Hopes of a deal dashed again, MLB restart negotiations look petty as coronavirus surges
These are the factions that one morning will awaken to hundreds, even thousands, of men and women gathering to play ball and beat back the virus. At the same time. These are the factions that are to present the game as a good thing, a happy thing, a carefree thing, against the backdrop of a lot that isn’t.
This is the $50 billion industry of soaring franchise values and $20 beers that couldn’t overlook the last $200 million, or 1/250th of that.
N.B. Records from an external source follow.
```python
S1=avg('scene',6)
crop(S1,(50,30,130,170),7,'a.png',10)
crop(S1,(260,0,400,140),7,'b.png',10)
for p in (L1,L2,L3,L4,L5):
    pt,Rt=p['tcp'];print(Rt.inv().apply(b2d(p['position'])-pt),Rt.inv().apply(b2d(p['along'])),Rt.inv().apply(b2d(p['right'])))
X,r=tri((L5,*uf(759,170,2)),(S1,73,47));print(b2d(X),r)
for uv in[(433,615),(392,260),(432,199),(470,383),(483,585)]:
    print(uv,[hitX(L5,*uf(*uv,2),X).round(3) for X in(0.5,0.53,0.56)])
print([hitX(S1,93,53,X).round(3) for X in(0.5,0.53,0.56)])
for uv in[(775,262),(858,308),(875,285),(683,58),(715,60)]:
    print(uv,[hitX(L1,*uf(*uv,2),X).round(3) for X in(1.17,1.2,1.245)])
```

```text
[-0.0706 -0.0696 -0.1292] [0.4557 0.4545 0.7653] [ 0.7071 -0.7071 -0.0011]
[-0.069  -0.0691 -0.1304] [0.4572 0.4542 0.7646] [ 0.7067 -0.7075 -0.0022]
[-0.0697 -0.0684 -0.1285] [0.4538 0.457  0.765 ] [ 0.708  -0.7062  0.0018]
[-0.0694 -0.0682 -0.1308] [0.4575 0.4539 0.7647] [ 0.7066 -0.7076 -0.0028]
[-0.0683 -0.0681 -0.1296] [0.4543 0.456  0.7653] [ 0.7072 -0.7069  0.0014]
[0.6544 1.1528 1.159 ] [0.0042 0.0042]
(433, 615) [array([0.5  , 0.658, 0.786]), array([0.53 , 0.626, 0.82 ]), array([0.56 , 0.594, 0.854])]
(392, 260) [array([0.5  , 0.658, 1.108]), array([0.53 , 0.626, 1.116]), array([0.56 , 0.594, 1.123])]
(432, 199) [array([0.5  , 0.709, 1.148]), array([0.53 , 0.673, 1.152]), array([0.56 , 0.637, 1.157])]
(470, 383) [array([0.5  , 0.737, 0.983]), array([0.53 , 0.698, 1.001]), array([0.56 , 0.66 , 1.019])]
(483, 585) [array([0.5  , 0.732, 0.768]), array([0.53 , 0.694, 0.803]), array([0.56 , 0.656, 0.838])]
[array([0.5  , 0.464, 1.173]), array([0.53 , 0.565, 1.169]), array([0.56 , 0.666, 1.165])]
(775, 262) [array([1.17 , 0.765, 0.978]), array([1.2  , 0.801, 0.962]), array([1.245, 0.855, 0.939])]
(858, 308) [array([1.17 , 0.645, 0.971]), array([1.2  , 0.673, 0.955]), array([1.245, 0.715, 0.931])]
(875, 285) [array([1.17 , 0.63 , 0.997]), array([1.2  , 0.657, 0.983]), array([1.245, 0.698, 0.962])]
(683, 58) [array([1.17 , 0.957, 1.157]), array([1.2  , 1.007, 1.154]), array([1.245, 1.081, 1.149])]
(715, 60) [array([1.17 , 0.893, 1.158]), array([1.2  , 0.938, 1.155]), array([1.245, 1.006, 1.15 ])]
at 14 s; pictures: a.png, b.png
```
These are the factions that run the game to the last penny, as long as it is theirs.
Instead, in the fifth week of negotiations for a nine-week season, nearing what would have been the halfway point of a baseball season flattened by pandemic, yet another statement arrived from New York.
This, from the Players Association: “MLB has informed the Association that it will not respond to our last proposal and will not play more than 60 games. Our Executive Board will convene in the near future to determine the next steps. Importantly, Players remain committed to getting back to work as soon as possible.”
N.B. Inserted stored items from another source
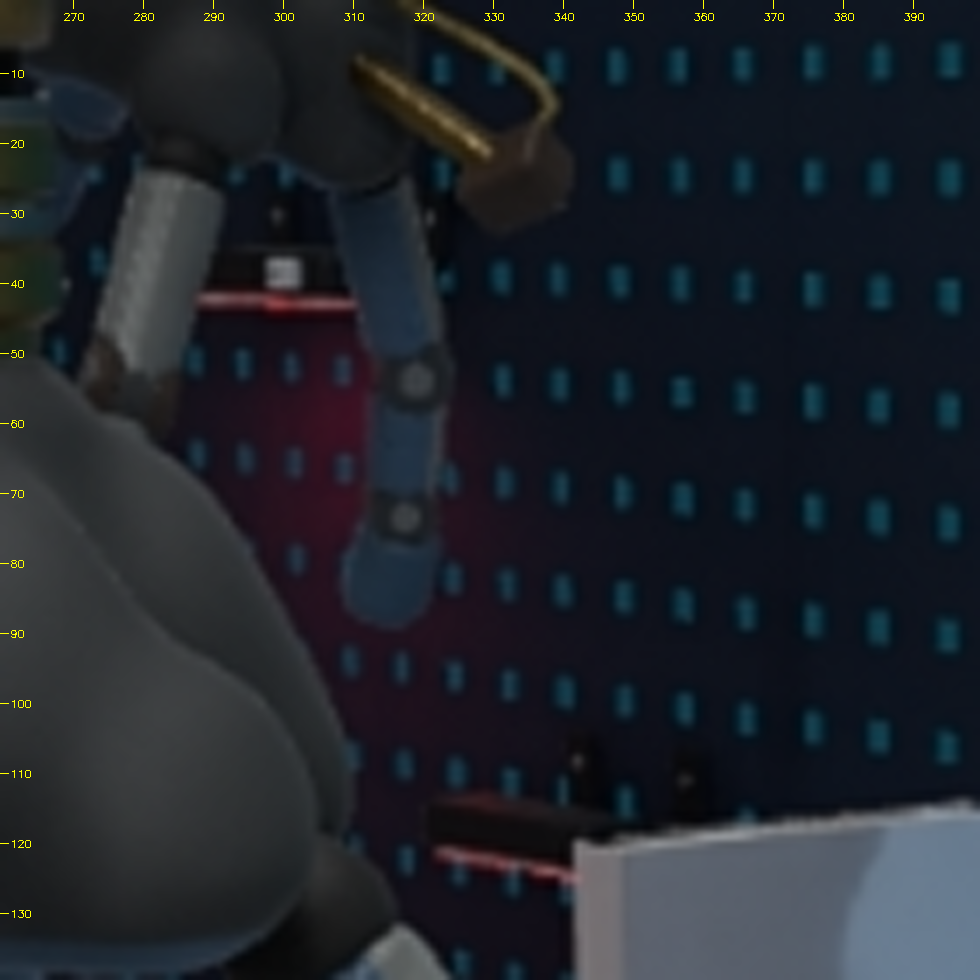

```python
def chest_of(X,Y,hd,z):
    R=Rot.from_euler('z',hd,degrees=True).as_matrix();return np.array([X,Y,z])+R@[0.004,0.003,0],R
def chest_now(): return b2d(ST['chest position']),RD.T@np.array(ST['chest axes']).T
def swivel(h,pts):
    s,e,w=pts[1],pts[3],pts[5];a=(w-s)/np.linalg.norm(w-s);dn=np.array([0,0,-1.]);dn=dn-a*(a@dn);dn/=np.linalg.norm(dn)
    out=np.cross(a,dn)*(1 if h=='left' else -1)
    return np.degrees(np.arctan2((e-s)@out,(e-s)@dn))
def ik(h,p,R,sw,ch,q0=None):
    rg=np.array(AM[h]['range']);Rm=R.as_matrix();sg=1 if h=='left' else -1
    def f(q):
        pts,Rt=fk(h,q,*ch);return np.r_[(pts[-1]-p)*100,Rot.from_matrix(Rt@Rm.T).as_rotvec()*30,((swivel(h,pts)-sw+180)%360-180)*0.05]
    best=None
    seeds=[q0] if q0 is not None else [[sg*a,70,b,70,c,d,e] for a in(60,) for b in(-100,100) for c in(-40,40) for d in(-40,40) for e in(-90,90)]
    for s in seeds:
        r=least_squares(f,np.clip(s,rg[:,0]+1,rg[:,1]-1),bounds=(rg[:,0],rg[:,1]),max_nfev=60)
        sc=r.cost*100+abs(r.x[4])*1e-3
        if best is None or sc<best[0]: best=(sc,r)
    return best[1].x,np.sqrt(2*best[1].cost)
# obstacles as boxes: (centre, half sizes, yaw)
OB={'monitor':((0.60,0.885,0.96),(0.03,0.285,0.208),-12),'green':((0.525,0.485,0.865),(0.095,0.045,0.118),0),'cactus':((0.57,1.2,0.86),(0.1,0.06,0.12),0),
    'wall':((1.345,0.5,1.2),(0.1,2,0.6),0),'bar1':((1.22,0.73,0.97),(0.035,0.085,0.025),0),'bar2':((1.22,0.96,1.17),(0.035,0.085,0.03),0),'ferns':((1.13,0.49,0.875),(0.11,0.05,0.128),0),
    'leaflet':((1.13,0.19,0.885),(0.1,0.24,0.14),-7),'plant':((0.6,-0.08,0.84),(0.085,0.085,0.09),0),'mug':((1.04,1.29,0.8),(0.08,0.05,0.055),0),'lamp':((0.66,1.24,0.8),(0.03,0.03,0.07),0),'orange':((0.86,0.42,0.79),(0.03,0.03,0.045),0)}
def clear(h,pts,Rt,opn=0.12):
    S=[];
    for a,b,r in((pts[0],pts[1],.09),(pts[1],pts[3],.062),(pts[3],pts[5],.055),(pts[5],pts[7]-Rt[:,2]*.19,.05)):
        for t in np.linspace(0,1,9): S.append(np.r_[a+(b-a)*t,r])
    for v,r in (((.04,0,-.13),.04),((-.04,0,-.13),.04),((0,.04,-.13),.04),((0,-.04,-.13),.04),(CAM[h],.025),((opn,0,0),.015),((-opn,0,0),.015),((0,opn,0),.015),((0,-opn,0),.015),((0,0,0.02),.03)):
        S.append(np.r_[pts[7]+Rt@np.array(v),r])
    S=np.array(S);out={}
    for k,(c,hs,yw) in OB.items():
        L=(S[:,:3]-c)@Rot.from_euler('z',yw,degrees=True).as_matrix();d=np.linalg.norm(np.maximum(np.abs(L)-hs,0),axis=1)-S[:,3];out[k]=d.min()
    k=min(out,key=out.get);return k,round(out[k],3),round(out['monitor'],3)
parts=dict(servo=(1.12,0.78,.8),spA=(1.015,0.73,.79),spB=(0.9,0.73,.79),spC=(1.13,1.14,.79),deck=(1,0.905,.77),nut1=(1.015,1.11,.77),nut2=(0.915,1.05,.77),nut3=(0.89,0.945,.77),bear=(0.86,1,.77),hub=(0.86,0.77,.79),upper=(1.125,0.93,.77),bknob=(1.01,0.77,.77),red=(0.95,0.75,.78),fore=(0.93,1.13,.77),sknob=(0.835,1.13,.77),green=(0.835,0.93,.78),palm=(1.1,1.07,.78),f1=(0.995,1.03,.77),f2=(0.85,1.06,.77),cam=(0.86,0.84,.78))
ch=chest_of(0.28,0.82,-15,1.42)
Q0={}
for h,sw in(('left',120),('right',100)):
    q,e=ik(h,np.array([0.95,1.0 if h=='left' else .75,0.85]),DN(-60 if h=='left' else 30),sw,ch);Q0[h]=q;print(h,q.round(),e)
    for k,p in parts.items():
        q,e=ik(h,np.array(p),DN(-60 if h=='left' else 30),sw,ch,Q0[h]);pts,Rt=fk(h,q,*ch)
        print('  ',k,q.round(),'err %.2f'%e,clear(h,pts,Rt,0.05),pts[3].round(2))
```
These are the factions that will have little choice but to trust each other one day, when the accountants are gone but the virus is not, when what is important is waking up one morning without a sore throat.
On the assumption everyone still wants to play baseball, and then on the premise the virus would allow it anyway, Major League Baseball and the players union had their negotiations over the 2020 season come to a standstill Friday night.
Six days after the players association notified the owners it would no longer participate in labor talks, then relented, the league told the union it would not respond to its latest offer, and if this is how the sausage is made maybe it’s time to go plant-based.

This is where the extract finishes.